Research in the Nair lab focuses on understanding the basis for regulation of bacteria by small molecule natural products. Our laboratory uses classical biochemical and microbiological techniques, in combination with biophysical methods (in particular X-ray crystallography) to decipher how microbes utilize small molecules to establish ecological niches, and combat against the colonization of antagonistic species that may compete for limited resources. This research focus is predicated upon the notion that knowledge of such interactions drives the discovery and development of natural products that can be used to combat the growth of pathogenic bacteria.

Ribosomally synthesized peptide antibiotics: A main research focus in our laboratory is on biosynthetic enzymes that modify ribosomally encoded peptides to yield macrocyclic natural products.

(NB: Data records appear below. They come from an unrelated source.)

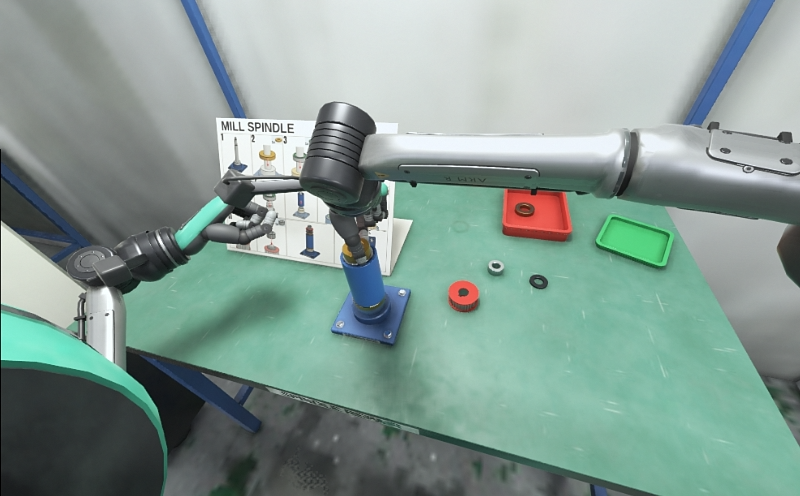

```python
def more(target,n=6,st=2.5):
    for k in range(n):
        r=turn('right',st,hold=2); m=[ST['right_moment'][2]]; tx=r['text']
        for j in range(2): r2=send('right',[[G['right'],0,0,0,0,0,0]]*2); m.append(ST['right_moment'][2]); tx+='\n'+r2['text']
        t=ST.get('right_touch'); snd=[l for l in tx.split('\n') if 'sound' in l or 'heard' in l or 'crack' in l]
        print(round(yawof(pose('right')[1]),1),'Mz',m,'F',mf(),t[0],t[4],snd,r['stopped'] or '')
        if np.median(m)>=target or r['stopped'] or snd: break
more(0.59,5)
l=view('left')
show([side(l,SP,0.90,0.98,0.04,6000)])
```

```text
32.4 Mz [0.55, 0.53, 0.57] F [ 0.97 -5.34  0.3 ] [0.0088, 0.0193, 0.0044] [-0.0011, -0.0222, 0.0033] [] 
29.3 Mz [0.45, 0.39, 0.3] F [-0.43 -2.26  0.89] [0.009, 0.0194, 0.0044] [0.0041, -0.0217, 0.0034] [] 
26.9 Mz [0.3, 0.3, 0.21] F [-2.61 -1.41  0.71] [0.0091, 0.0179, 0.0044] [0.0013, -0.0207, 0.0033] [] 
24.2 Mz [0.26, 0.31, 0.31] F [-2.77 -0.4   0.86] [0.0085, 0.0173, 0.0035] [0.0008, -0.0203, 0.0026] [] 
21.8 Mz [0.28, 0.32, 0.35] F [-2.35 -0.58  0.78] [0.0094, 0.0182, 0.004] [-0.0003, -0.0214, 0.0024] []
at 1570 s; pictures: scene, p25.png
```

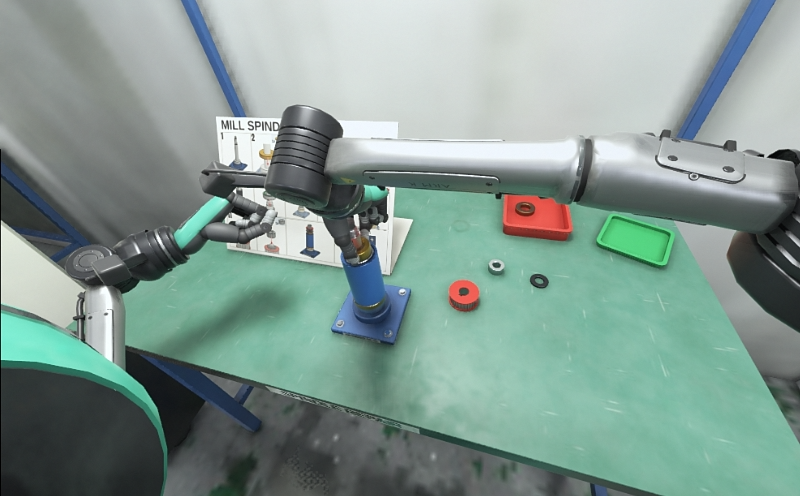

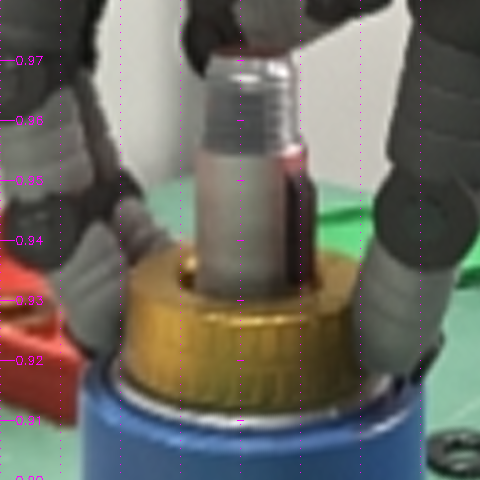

We are specifically focused on understanding the mechanism for the synthesis of two classes of such compounds: lantibiotics and cyanobactins. For both classes of natural products, the genetic nature of the precursor and the modular architecture of the modification/processing enzymes may be exploited to yield novel molecules with improved therapeutic applications. Our work on lantibiotics, in collaboration with the van der Donk laboratory (Chemistry: UIUC), has been aimed at characterization of several enzymes involved in biosynthesis. Our work on cyanobactin, in collaboration with Eric Schmidt (Medicinal Chemistry: Utah) focuses on structure-function characterization of enzymatic pathways for the production of these heterocyclized macrocyclic marine natural products.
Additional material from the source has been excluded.